Queries in Salesforce are a bit weird if you have experience with standard SQL (or pretty much any rdbms that isn't Salesforce, for that matter).
Salesforce's SOQL doesn't have joins per se. That is, there is no JOIN
keyword (and you can only specify a single object in the WHERE
clause). If you're querying the Opportunity
object, and need a field on the Account
object, you simply follow the relationship using dot notation. You also don't need to alias the object that you're querying for.
[SELECT Id, Account.Name FROM Opportunity WHERE <condition>]
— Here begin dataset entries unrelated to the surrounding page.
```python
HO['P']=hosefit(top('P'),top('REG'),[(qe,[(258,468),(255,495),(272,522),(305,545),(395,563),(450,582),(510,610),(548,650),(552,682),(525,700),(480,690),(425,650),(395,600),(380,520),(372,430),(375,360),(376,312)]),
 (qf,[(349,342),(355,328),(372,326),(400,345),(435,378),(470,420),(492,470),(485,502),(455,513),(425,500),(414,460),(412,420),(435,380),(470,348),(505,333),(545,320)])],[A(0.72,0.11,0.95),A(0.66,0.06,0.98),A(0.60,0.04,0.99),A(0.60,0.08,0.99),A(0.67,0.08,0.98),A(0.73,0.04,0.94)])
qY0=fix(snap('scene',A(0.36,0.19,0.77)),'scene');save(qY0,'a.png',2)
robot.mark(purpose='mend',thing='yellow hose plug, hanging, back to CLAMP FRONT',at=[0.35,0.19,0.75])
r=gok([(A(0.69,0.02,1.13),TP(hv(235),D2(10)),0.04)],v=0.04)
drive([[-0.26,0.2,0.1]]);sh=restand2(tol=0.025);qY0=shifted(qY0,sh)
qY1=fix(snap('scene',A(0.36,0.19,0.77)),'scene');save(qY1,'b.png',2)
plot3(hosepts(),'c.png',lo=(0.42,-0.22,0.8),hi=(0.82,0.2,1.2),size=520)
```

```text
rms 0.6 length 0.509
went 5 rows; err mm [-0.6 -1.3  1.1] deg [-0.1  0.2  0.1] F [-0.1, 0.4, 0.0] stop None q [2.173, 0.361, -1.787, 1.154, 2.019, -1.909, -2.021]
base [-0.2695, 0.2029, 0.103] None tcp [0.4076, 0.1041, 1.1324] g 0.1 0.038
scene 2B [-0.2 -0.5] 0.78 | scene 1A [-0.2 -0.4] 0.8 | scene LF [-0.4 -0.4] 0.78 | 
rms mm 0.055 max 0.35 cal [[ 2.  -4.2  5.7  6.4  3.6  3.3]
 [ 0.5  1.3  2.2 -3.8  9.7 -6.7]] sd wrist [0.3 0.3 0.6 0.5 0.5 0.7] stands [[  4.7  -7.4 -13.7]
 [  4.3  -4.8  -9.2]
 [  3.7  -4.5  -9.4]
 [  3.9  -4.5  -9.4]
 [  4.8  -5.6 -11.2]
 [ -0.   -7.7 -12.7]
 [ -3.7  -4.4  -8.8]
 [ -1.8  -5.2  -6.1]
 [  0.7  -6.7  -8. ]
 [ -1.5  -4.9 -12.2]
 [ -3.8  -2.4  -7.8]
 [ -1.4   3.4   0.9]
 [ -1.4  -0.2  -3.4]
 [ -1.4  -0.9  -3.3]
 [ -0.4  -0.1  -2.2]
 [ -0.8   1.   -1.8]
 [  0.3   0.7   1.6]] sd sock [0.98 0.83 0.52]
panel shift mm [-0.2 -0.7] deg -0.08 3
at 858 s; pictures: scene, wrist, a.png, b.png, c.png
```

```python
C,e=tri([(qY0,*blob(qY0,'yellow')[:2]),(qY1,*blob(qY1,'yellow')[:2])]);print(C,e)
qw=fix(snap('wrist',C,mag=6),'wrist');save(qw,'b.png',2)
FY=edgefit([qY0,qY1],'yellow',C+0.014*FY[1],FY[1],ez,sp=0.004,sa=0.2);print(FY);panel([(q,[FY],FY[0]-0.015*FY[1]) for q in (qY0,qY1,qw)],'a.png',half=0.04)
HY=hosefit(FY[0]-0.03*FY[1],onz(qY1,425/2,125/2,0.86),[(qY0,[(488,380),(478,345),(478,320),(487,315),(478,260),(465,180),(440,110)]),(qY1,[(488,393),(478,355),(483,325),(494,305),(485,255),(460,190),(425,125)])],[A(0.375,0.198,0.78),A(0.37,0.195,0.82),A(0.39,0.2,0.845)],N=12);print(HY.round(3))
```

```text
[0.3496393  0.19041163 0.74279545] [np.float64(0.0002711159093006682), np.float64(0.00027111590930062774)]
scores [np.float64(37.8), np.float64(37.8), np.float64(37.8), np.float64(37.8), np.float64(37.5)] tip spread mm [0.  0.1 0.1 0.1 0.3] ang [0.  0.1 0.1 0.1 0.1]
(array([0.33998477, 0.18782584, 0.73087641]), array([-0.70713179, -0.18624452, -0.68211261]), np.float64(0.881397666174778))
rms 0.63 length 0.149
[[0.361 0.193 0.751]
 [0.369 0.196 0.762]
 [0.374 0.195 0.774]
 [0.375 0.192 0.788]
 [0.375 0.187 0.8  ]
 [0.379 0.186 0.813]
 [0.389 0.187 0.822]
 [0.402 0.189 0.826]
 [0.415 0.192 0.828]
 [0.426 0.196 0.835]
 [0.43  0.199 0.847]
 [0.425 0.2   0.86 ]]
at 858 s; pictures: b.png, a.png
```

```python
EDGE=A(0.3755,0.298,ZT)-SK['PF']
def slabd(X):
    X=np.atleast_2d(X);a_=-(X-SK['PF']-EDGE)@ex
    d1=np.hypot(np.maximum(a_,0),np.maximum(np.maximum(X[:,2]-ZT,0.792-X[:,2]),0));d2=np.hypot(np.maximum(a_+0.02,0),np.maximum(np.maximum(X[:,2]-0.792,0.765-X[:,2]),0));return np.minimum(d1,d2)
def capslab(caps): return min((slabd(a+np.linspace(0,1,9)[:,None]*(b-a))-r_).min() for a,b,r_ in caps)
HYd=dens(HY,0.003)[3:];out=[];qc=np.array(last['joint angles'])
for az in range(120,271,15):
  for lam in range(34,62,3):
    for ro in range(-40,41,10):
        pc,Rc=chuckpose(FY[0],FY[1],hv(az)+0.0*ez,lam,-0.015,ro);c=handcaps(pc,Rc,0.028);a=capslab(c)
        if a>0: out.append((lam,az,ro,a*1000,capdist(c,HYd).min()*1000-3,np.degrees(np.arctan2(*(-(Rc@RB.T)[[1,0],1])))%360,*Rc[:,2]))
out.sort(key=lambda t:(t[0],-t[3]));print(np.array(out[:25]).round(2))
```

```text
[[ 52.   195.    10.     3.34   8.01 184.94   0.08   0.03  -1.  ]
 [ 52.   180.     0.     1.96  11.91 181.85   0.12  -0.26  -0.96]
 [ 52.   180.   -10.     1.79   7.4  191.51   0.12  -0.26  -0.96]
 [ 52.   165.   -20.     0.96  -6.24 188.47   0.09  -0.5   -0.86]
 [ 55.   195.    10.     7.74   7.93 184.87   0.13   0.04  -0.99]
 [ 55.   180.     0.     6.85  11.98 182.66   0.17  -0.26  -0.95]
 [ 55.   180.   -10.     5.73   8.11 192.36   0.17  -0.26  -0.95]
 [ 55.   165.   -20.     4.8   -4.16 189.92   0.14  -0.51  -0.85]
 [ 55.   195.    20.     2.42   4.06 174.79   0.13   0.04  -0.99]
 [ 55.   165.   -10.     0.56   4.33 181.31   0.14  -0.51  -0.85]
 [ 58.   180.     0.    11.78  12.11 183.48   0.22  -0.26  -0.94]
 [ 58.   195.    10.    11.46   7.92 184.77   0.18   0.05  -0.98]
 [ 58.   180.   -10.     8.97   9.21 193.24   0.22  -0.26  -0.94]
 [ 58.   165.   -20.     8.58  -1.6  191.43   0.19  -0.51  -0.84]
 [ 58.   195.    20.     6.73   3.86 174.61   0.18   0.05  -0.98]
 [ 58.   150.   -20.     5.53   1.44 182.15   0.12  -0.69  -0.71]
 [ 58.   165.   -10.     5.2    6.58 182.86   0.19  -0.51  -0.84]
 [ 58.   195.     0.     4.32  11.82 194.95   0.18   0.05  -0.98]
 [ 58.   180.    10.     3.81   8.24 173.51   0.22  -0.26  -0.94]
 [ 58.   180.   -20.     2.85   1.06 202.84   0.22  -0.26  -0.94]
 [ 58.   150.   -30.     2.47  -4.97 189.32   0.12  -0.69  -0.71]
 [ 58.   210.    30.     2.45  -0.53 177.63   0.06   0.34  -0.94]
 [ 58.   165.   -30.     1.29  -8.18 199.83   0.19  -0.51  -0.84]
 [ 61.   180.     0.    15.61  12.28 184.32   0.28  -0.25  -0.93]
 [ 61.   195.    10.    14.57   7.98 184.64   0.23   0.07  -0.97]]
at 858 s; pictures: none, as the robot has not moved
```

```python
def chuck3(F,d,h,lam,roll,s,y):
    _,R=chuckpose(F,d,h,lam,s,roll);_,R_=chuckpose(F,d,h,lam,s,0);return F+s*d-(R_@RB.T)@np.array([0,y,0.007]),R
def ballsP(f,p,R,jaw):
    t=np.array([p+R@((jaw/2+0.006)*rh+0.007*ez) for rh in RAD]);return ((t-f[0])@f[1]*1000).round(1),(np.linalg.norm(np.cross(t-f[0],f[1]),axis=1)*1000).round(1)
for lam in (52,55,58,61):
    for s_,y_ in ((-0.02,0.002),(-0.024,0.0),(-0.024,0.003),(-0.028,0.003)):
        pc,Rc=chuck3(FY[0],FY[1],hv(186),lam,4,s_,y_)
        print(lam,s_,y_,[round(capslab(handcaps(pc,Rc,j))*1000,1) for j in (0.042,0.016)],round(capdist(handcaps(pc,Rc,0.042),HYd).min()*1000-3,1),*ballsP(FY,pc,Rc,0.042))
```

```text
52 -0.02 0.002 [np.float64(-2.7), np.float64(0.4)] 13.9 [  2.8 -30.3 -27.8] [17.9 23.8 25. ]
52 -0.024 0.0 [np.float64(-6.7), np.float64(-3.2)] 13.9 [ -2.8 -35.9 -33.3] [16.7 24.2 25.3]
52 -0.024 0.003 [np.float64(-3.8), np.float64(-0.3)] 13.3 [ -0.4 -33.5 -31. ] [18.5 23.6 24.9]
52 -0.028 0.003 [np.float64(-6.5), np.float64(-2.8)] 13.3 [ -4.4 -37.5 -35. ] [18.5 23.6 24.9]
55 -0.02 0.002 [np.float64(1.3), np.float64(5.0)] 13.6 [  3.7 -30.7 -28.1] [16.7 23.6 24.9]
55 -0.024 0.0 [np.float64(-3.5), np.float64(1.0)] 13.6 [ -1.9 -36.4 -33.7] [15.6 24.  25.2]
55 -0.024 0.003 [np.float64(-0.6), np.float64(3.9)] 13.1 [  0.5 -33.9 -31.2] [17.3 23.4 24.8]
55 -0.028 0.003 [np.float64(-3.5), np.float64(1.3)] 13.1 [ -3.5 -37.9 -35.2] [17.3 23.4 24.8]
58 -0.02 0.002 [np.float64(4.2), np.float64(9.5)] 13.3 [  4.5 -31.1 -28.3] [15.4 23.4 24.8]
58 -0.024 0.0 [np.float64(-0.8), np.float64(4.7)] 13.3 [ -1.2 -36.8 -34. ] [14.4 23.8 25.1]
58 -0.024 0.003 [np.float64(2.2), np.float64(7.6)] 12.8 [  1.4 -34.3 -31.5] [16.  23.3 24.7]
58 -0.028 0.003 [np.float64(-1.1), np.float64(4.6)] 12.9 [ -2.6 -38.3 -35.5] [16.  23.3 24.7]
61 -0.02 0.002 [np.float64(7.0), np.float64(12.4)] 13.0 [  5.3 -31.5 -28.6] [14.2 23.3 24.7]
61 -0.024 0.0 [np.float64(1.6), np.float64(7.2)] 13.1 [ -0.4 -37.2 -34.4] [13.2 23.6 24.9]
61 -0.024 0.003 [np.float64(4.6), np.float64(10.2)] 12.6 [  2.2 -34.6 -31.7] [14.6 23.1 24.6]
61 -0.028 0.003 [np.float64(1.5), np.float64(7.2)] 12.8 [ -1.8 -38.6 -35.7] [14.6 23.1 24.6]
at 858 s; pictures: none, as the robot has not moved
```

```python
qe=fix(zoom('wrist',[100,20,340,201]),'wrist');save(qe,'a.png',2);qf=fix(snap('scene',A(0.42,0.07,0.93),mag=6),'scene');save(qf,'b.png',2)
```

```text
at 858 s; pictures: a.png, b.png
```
In your case, the full query would likely be
[SELECT Id, OwnerId, Account.Name, Account.Last_Meeting_Date__c, Name, Amount
FROM Opportunity
WHERE OwnerId = :UserInfo.getUserId()]
The only sticky bit here is to recognize that the relationship name that you use in the dot-notation in the SELECT
clause depends on whether the relationship is a standard field (which is the case between Opportunity
and Account
) or a custom field (which ends in __c
).
For most standard relationships, the API name of the field is <related object name>Id
such as AccountId
on Opportunity
. When fetching Account
fields in an Opportunity
query, you drop the 'Id' from the field's API name.
For custom relationships, where the field name ends in __c
, you simply change that to __r
.
That's for traversing upwards in a relationship hierarchy (ie. from a child record to it's parent record), and you can traverse upwards up to 5 levels.
Traversing down a hierarchy is another matter, and you can only traverse one level down.
The developer documentation on relationship queries goes into more detail, and should be helpful.